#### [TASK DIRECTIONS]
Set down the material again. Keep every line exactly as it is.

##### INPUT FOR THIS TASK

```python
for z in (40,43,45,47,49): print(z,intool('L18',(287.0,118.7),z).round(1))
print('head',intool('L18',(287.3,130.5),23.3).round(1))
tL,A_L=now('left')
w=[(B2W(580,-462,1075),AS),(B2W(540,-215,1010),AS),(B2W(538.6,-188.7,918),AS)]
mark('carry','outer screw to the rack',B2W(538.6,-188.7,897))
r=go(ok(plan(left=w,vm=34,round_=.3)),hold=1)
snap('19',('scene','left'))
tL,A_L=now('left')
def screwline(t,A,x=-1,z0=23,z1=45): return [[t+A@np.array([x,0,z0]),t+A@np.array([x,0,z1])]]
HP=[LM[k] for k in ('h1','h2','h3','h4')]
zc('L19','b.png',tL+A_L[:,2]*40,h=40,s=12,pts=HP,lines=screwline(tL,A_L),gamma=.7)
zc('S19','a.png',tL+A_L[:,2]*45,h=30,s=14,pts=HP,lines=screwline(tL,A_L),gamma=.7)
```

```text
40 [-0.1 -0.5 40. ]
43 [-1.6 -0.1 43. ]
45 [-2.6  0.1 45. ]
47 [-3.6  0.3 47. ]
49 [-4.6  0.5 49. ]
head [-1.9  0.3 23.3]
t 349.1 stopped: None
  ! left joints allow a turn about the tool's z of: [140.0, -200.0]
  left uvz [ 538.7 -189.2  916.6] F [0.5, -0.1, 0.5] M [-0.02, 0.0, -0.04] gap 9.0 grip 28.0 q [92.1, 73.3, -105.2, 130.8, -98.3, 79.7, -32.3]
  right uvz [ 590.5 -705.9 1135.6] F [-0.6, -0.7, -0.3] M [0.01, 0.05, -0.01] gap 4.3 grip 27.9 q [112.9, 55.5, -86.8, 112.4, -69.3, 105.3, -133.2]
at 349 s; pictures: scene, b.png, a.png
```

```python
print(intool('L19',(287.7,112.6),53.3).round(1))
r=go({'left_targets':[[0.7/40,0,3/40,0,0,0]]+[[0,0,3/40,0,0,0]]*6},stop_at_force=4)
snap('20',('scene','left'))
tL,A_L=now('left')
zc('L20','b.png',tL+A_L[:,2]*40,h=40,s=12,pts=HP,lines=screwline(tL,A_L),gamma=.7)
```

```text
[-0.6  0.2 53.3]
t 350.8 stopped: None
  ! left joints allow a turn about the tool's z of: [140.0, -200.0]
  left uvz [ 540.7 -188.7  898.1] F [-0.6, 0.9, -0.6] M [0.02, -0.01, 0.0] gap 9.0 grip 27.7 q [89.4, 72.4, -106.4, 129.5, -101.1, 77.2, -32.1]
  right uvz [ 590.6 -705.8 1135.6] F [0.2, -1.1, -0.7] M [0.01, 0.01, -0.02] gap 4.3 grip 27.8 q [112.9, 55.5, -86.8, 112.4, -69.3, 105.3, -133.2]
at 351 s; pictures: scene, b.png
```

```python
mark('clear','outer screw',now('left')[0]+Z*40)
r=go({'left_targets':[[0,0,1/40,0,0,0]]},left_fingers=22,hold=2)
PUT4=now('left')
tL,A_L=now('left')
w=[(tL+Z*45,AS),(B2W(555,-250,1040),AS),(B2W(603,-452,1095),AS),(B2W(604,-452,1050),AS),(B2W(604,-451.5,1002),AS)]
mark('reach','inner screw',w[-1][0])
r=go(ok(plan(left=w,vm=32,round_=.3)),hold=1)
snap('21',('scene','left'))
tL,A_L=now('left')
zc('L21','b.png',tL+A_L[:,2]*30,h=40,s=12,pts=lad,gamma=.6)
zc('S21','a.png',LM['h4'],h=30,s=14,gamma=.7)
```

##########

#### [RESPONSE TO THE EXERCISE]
```python
for z in (40,43,45,47,49): print(z,intool('L18',(287.0,118.7),z).round(1))
print('head',intool('L18',(287.3,130.5),23.3).round(1))
tL,A_L=now('left')
w=[(B2W(580,-462,1075),AS),(B2W(540,-215,1010),AS),(B2W(538.6,-188.7,918),AS)]
mark('carry','outer screw to the rack',B2W(538.6,-188.7,897))
r=go(ok(plan(left=w,vm=34,round_=.3)),hold=1)
snap('19',('scene','left'))
tL,A_L=now('left')
def screwline(t,A,x=-1,z0=23,z1=45): return [[t+A@np.array([x,0,z0]),t+A@np.array([x,0,z1])]]
HP=[LM[k] for k in ('h1','h2','h3','h4')]
zc('L19','b.png',tL+A_L[:,2]*40,h=40,s=12,pts=HP,lines=screwline(tL,A_L),gamma=.7)
zc('S19','a.png',tL+A_L[:,2]*45,h=30,s=14,pts=HP,lines=screwline(tL,A_L),gamma=.7)
```

```text
40 [-0.1 -0.5 40. ]
43 [-1.6 -0.1 43. ]
45 [-2.6  0.1 45. ]
47 [-3.6  0.3 47. ]
49 [-4.6  0.5 49. ]
head [-1.9  0.3 23.3]
t 349.1 stopped: None
  ! left joints allow a turn about the tool's z of: [140.0, -200.0]
  left uvz [ 538.7 -189.2  916.6] F [0.5, -0.1, 0.5] M [-0.02, 0.0, -0.04] gap 9.0 grip 28.0 q [92.1, 73.3, -105.2, 130.8, -98.3, 79.7, -32.3]
  right uvz [ 590.5 -705.9 1135.6] F [-0.6, -0.7, -0.3] M [0.01, 0.05, -0.01] gap 4.3 grip 27.9 q [112.9, 55.5, -86.8, 112.4, -69.3, 105.3, -133.2]
at 349 s; pictures: scene, b.png, a.png
```

```python
print(intool('L19',(287.7,112.6),53.3).round(1))
r=go({'left_targets':[[0.7/40,0,3/40,0,0,0]]+[[0,0,3/40,0,0,0]]*6},stop_at_force=4)
snap('20',('scene','left'))
tL,A_L=now('left')
zc('L20','b.png',tL+A_L[:,2]*40,h=40,s=12,pts=HP,lines=screwline(tL,A_L),gamma=.7)
```

```text
[-0.6  0.2 53.3]
t 350.8 stopped: None
  ! left joints allow a turn about the tool's z of: [140.0, -200.0]
  left uvz [ 540.7 -188.7  898.1] F [-0.6, 0.9, -0.6] M [0.02, -0.01, 0.0] gap 9.0 grip 27.7 q [89.4, 72.4, -106.4, 129.5, -101.1, 77.2, -32.1]
  right uvz [ 590.6 -705.8 1135.6] F [0.2, -1.1, -0.7] M [0.01, 0.01, -0.02] gap 4.3 grip 27.8 q [112.9, 55.5, -86.8, 112.4, -69.3, 105.3, -133.2]
at 351 s; pictures: scene, b.png
```

```python
mark('clear','outer screw',now('left')[0]+Z*40)
r=go({'left_targets':[[0,0,1/40,0,0,0]]},left_fingers=22,hold=2)
PUT4=now('left')
tL,A_L=now('left')
w=[(tL+Z*45,AS),(B2W(555,-250,1040),AS),(B2W(603,-452,1095),AS),(B2W(604,-452,1050),AS),(B2W(604,-451.5,1002),AS)]
mark('reach','inner screw',w[-1][0])
r=go(ok(plan(left=w,vm=32,round_=.3)),hold=1)
snap('21',('scene','left'))
tL,A_L=now('left')
zc('L21','b.png',tL+A_L[:,2]*30,h=40,s=12,pts=lad,gamma=.6)
zc('S21','a.png',LM['h4'],h=30,s=14,gamma=.7)
```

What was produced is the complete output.